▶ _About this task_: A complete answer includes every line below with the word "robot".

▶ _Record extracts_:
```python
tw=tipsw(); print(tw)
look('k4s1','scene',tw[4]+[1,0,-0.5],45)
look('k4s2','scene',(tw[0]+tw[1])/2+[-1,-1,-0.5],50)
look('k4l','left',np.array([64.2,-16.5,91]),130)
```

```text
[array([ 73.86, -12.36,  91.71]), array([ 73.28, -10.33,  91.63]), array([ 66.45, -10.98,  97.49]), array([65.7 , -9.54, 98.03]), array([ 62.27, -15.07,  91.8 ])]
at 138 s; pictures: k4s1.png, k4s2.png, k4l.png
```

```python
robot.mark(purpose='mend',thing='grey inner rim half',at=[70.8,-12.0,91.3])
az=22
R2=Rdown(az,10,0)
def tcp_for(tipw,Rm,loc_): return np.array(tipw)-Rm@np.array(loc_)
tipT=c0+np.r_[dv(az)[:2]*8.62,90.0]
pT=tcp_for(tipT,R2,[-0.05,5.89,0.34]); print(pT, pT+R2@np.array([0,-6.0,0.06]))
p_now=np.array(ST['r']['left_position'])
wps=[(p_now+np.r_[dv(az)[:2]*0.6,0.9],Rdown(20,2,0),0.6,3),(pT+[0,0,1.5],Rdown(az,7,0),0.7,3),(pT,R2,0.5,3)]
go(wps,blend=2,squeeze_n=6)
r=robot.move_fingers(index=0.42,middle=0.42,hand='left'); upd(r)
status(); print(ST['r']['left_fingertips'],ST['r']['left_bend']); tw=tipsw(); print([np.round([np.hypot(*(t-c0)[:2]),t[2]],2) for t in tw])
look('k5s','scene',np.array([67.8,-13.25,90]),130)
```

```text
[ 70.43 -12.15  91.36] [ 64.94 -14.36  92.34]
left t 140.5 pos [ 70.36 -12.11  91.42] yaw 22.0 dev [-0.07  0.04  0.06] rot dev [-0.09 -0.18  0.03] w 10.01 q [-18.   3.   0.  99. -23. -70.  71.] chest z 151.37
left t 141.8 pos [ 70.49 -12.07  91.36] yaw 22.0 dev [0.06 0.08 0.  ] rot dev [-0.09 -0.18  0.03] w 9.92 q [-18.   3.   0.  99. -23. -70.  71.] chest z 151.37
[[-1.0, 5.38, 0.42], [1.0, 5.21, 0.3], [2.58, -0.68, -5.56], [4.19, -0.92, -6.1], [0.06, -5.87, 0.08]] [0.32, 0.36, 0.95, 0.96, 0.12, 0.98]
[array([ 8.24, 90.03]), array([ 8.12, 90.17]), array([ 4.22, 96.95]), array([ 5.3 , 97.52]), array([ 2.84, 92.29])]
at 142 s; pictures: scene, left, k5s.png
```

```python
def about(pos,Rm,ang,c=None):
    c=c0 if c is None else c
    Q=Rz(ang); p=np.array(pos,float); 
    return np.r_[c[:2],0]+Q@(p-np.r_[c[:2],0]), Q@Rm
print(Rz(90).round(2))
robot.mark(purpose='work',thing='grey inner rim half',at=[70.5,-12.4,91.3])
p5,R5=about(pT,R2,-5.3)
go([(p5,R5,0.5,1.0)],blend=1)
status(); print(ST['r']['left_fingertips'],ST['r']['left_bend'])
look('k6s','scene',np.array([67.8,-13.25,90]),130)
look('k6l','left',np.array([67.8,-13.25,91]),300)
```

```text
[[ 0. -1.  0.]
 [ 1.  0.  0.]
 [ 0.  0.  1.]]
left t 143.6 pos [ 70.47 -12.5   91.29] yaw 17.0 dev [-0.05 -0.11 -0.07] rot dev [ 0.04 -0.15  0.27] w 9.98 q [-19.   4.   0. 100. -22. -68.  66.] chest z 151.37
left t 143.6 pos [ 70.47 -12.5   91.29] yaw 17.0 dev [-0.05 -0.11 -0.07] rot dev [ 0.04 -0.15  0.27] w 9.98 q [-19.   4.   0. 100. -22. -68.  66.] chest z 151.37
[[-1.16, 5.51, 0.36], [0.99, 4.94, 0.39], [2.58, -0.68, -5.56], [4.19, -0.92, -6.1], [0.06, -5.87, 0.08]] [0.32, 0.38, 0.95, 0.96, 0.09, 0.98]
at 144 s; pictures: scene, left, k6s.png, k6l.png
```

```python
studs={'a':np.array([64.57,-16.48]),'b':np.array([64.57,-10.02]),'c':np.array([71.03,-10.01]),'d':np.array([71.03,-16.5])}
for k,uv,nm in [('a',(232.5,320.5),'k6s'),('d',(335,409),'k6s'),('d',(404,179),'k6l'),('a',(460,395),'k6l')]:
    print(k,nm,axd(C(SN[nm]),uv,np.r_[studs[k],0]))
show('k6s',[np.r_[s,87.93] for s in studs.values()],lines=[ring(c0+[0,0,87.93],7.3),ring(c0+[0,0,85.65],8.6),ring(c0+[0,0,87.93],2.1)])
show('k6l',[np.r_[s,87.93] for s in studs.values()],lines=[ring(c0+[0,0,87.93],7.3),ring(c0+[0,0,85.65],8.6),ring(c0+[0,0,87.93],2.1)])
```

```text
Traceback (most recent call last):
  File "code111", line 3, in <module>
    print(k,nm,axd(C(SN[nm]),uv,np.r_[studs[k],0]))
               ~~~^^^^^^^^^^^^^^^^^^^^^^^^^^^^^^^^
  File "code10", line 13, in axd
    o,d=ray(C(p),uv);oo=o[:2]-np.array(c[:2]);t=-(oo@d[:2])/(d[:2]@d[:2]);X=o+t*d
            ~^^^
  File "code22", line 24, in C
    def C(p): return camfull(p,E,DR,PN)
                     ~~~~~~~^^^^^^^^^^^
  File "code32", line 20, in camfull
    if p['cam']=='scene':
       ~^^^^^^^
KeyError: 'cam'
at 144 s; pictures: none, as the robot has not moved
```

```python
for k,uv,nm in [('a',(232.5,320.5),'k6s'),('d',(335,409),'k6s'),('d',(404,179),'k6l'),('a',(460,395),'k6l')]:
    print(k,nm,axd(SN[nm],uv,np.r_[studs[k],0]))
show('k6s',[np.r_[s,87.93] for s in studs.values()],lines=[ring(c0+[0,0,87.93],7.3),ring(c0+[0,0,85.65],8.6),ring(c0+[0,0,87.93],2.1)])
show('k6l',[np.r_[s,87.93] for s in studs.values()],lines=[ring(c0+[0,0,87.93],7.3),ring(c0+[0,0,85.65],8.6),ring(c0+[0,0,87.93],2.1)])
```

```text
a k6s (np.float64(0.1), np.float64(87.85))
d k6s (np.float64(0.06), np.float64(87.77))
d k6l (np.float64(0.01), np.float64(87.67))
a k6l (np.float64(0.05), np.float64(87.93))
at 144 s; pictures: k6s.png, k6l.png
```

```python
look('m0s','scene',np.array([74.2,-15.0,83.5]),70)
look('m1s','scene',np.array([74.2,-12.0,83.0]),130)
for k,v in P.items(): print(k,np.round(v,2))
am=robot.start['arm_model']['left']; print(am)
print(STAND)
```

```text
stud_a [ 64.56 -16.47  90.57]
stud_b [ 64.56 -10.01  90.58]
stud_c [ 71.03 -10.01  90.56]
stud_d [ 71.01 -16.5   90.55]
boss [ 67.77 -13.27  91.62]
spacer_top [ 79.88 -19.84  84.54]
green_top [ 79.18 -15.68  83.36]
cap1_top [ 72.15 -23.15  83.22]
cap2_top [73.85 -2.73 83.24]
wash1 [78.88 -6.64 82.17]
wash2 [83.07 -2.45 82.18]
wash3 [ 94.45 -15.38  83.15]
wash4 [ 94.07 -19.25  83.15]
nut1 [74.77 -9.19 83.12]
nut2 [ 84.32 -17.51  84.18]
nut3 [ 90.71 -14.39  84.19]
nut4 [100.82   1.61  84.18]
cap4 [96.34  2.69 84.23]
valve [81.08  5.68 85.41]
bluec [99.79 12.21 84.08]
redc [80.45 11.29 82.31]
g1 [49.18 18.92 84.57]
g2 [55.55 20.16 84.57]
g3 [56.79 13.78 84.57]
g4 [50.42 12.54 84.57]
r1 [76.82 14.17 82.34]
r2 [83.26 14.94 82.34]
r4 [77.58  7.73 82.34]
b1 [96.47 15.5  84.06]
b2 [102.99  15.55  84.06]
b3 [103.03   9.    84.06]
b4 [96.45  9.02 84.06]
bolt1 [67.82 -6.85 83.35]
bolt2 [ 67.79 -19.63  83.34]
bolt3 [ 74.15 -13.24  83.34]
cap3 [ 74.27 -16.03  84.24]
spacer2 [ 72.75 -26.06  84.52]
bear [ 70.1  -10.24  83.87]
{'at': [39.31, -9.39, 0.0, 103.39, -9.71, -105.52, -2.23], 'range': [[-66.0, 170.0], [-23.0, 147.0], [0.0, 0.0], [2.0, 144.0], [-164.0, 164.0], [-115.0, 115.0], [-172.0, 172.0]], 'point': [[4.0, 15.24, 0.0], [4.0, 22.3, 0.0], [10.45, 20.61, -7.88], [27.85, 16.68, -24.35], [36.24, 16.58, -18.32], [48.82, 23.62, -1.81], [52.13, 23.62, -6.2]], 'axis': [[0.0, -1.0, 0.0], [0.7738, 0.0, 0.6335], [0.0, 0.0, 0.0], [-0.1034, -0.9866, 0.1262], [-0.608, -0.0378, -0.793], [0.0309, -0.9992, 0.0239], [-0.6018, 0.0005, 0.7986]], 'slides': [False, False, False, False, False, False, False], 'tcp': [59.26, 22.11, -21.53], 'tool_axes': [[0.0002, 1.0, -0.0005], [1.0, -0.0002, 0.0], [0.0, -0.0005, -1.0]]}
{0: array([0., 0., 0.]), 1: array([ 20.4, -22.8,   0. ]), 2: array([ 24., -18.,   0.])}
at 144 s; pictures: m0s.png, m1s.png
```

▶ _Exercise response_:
robot.mark(purpose='mend',thing='grey inner rim half',at=[70.8,-12.0,91.3])
r=robot.move_fingers(index=0.42,middle=0.42,hand='left'); upd(r)
robot.mark(purpose='work',thing='grey inner rim half',at=[70.5,-12.4,91.3])
at 144 s; pictures: none, as the robot has not moved
am=robot.start['arm_model']['left']; print(am)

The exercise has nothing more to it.